On the Sabbath it was forbidden to do work of any kind, including journeying by foot, so Uri marked out a distance of one hundred paces beyond which the children were not allowed to move, but the girls cried so hard that he allowed two hundred. Irene then went off two hundred paces from the bush under which they had settled and climbed up into a tree, on a branch of which she obstinately spent the rest of the day. Uri tried to coax her down by whistling to her but the rebellion was in earnest, with Marcellus and Eulogia jumping with joy and Hagar irately asserting that making music was also forbidden on the Sabbath, though Uri was of the opinion that whistling did not amount to working but was rather a prayer without words, and that was allowed. Hagar grouchily stomped off to one side.

They resumed marching until Uri all of a sudden sensed rather than saw that they were proceeding on what seemed like familiar soil. He halted.

That agreeable family with whom the delegation had been given lodging lived somewhere near there. He told his own family so: he had acquaintances there: happy, friendly people who made everything for themselves — sowing the soil, tending fruit-trees, shearing sheep, as well as spinning and weaving — he was quite sure they would be put up there.

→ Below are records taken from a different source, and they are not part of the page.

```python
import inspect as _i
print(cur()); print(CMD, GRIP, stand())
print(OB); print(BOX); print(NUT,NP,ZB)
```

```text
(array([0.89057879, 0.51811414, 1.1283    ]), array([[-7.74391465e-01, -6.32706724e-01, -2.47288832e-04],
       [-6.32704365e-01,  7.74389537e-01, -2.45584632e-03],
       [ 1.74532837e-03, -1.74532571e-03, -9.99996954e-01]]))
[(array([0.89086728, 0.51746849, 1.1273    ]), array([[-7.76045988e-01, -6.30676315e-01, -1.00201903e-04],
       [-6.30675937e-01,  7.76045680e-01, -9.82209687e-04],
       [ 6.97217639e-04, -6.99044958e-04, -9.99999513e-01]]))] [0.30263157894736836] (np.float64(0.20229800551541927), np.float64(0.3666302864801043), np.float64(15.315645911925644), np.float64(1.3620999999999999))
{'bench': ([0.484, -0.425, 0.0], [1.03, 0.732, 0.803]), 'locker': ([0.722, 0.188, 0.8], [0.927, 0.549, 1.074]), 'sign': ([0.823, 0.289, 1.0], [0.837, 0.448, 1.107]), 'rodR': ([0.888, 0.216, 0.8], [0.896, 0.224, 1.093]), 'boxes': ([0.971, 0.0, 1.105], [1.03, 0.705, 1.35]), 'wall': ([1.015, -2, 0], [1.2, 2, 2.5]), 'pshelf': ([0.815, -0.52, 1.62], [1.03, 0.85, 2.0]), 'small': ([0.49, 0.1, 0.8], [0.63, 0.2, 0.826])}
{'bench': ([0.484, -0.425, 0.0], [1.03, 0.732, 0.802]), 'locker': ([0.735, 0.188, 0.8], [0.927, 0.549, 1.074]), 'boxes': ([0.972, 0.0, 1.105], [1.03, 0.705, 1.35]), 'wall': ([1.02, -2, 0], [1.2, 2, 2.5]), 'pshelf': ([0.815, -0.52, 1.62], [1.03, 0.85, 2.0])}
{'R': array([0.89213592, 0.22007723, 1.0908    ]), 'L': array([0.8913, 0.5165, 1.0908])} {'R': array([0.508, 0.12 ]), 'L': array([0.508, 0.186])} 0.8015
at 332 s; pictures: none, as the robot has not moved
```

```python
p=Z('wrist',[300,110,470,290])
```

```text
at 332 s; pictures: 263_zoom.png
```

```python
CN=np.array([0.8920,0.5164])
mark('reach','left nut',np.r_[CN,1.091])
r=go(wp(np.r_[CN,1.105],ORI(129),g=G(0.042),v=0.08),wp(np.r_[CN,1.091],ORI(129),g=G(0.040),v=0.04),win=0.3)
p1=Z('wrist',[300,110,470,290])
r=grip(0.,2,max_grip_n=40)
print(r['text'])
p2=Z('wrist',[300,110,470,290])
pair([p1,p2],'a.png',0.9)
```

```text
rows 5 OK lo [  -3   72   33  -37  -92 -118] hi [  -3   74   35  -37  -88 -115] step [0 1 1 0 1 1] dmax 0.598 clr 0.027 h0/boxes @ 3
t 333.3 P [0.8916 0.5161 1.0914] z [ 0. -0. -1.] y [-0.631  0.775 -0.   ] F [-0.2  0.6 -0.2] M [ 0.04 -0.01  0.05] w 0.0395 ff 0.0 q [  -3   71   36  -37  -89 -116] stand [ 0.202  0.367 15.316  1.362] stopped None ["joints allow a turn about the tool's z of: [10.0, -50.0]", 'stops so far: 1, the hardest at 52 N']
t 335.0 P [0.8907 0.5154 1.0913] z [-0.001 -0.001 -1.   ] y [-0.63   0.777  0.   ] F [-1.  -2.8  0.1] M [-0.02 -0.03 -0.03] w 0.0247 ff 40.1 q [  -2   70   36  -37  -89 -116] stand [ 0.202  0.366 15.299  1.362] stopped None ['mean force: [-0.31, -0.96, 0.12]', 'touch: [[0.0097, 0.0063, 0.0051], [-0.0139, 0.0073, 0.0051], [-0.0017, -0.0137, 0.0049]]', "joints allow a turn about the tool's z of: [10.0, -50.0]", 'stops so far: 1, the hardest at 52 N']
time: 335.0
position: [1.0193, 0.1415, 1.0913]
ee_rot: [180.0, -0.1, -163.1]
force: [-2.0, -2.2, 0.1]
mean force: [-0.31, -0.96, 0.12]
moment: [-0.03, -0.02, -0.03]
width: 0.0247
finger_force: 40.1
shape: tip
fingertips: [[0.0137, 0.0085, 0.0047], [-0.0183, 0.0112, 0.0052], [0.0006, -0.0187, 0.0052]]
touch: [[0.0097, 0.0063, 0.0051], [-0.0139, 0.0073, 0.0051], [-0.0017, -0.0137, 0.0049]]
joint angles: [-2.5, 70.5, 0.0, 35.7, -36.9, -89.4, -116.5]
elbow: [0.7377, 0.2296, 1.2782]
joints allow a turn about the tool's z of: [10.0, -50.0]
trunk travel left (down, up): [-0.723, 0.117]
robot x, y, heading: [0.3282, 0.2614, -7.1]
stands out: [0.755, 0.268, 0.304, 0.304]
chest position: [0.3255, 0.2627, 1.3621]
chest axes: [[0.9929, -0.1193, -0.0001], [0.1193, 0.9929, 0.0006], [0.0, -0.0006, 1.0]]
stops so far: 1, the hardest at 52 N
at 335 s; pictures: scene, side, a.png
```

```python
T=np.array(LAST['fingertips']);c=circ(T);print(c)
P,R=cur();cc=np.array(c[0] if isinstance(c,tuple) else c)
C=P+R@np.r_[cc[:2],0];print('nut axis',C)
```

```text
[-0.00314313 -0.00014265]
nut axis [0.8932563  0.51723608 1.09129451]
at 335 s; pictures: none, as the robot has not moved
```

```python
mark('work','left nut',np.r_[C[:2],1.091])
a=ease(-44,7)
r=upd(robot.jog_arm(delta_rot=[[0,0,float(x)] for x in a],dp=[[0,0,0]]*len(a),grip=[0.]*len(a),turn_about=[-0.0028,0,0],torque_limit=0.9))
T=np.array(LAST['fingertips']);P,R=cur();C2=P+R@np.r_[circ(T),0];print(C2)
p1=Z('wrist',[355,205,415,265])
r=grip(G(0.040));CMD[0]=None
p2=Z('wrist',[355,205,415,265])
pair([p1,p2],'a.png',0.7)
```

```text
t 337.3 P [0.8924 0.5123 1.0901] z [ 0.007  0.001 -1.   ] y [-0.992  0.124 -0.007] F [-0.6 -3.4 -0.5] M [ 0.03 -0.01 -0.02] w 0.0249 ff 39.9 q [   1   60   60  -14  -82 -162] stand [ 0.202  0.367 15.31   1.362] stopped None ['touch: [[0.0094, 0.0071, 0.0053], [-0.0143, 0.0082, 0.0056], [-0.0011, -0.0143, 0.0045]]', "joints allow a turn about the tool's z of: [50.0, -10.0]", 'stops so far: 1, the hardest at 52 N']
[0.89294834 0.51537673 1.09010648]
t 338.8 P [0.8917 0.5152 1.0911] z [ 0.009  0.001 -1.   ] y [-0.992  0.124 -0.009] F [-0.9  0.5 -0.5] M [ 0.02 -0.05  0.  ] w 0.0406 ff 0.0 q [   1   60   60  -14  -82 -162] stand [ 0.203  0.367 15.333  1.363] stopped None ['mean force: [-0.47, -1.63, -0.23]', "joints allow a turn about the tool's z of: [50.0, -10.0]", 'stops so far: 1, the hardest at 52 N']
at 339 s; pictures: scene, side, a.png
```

Some buildings could be seen at the foot of the hill they had just summited: Uri shouted out that this was it.

Theo raced down the hill, with Marcellus hurrying after him. Uri and the women slowly caught up.

Four big, burnt-out houses stood next to one another, and sooty stones were all that was left; there was no sign of any roofing and the main beams were all charred. Any furniture had either been removed or had been burned to ashes. Where the stables had stood the ground was dark and greasy; in the former gardens only weeds pushed up through the soil.

“Jews were living in just one of the houses,” said Uri, by way of indicating that it was not only Jews who had been overtaken by the same fate.